血の上の聖堂
ロシア、サンクトペテルブルグ市内、グリボエードフ運河沿いに建てられた約百M近い聖堂、スパース・ナ・クラヴィー聖堂の尖塔、青と黄緑と白色が交じった螺旋状の玉葱屋根の尖塔から街を見下ろす。運河の河面は街の街頭に照らされ、極寒の水温を不思議と感じさせない。政府も文化的に価値のある建造物は大事にとっておきたいらしい。この場所には未だ多くの生者が集落を作って身を潜めている。時々、亡者がバリケードを越えて人間を襲う事もあるけど、自警団を形成したりして皆何とか生き延びてくれていて嬉しい。

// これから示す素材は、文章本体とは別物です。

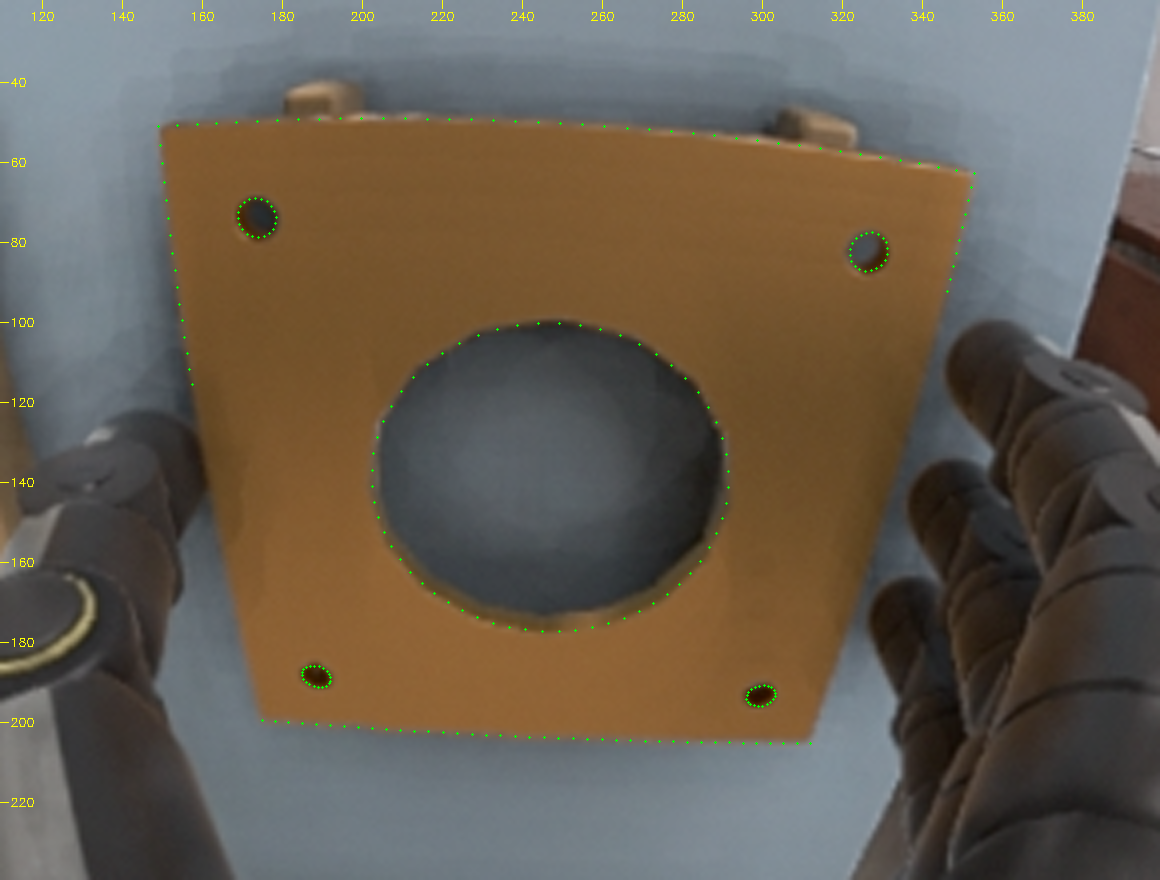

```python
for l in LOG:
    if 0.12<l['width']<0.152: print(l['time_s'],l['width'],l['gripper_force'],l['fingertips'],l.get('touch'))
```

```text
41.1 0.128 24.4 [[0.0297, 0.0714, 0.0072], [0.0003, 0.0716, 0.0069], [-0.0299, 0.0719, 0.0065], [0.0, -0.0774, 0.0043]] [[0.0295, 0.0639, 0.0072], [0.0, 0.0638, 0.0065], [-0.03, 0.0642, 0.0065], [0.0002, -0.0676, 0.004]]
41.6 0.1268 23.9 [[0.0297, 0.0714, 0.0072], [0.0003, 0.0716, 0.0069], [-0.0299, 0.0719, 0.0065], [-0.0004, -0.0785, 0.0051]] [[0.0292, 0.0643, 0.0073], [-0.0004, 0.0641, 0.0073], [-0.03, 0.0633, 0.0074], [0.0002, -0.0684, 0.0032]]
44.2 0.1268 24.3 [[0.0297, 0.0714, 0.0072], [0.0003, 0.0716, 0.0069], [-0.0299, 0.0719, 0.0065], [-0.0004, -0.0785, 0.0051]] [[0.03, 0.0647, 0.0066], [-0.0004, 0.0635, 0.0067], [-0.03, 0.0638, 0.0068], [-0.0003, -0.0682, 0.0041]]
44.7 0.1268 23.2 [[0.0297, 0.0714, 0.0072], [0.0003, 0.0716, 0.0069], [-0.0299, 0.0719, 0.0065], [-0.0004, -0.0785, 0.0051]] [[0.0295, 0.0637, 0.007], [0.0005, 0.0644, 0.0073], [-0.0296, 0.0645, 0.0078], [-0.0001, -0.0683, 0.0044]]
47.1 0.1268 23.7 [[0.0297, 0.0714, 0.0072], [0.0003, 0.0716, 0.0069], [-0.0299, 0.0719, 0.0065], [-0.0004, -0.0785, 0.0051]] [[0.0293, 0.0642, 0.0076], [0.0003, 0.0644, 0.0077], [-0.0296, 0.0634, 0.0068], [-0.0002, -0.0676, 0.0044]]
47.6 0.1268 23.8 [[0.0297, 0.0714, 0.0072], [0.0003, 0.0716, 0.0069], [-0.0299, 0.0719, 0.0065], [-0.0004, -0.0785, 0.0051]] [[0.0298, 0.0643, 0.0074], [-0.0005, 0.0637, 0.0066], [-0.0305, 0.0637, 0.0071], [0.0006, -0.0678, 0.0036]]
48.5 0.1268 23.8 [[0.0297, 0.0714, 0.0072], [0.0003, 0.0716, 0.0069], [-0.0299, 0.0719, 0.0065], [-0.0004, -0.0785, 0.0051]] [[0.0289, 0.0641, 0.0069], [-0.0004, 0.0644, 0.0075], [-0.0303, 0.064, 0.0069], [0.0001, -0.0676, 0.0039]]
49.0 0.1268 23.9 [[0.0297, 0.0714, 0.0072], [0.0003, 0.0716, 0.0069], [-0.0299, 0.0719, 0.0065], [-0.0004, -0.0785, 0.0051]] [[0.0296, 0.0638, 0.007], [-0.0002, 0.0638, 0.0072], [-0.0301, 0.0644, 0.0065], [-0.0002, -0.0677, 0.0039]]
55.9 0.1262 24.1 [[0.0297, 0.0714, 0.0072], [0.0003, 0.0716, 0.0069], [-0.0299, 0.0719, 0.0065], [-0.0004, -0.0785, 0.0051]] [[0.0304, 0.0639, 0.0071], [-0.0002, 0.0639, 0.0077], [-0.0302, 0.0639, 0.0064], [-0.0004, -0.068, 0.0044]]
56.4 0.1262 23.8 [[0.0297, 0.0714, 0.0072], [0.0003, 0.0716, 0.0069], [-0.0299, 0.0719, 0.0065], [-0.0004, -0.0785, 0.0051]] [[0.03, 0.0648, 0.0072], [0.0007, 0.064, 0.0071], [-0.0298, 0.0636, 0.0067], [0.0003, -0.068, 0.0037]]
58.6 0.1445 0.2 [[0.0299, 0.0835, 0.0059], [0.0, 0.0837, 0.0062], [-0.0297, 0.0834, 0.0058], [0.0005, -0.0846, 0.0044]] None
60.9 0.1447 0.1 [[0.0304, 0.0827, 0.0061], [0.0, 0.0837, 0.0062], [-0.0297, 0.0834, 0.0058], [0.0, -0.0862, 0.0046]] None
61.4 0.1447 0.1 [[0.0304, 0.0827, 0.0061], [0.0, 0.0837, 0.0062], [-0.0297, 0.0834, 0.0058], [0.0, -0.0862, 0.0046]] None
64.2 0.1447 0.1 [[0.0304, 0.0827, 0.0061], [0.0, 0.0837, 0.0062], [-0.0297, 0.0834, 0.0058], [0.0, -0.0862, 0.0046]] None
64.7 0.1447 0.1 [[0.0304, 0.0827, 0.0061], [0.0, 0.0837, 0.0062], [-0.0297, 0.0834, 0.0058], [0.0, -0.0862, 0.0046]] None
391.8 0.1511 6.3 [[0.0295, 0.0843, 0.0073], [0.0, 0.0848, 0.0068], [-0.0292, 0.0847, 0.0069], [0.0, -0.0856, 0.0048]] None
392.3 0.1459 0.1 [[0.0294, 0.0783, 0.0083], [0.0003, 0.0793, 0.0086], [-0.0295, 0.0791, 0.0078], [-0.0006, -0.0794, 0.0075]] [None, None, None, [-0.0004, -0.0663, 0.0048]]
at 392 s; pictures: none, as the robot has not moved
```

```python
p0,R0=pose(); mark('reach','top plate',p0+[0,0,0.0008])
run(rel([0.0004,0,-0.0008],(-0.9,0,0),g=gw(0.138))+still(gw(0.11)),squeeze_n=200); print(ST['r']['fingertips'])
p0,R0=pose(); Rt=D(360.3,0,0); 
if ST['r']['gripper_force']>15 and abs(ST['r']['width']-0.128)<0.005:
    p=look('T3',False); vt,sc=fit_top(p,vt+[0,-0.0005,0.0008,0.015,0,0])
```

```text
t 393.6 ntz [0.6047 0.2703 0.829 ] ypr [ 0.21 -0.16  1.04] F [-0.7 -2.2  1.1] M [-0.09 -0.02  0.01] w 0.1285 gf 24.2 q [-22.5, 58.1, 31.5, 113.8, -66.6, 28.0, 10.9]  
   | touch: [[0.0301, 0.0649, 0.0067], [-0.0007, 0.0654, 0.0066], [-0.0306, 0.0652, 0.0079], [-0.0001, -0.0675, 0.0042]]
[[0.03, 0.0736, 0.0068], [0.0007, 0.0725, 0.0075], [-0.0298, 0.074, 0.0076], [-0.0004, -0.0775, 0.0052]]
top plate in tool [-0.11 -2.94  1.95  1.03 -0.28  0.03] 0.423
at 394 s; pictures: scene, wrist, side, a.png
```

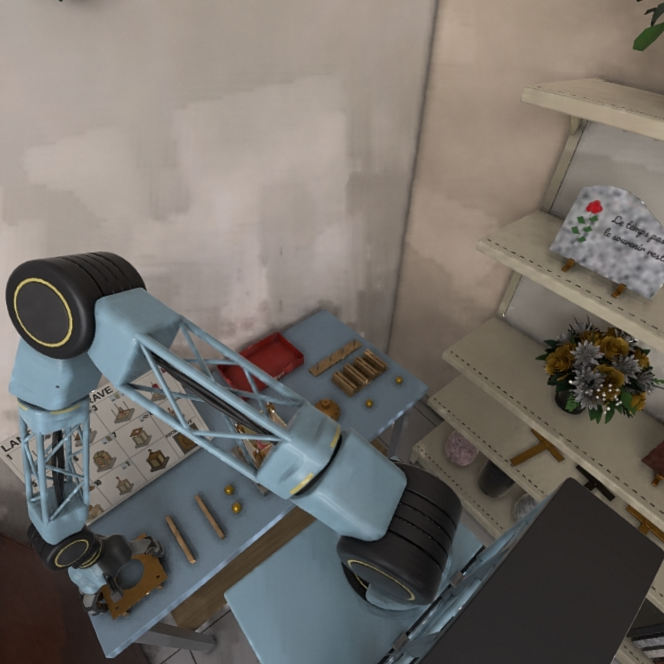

ほとんどの地区が焼け野原となり、北のヴェネツィアと称されたかつての面影は残念ながら何処にも無い。市内の建造物のうち歴史的価値のある城や美術館、教会は比較的無傷な状態で残され、それとは別に発電所や上下水道関連等のライフラインを司る区画は無傷な場所が多い。そして比較的爆撃によるダメージが少ない道通りを辿っていくと必ず街の中央へと続いている。政府はもしかしたら意図的に爆撃場所を選んでいるのかも知れない。壁に近づけば殺される事を学んだ住民の生き残りは恐らく街の中央に集まって生活している。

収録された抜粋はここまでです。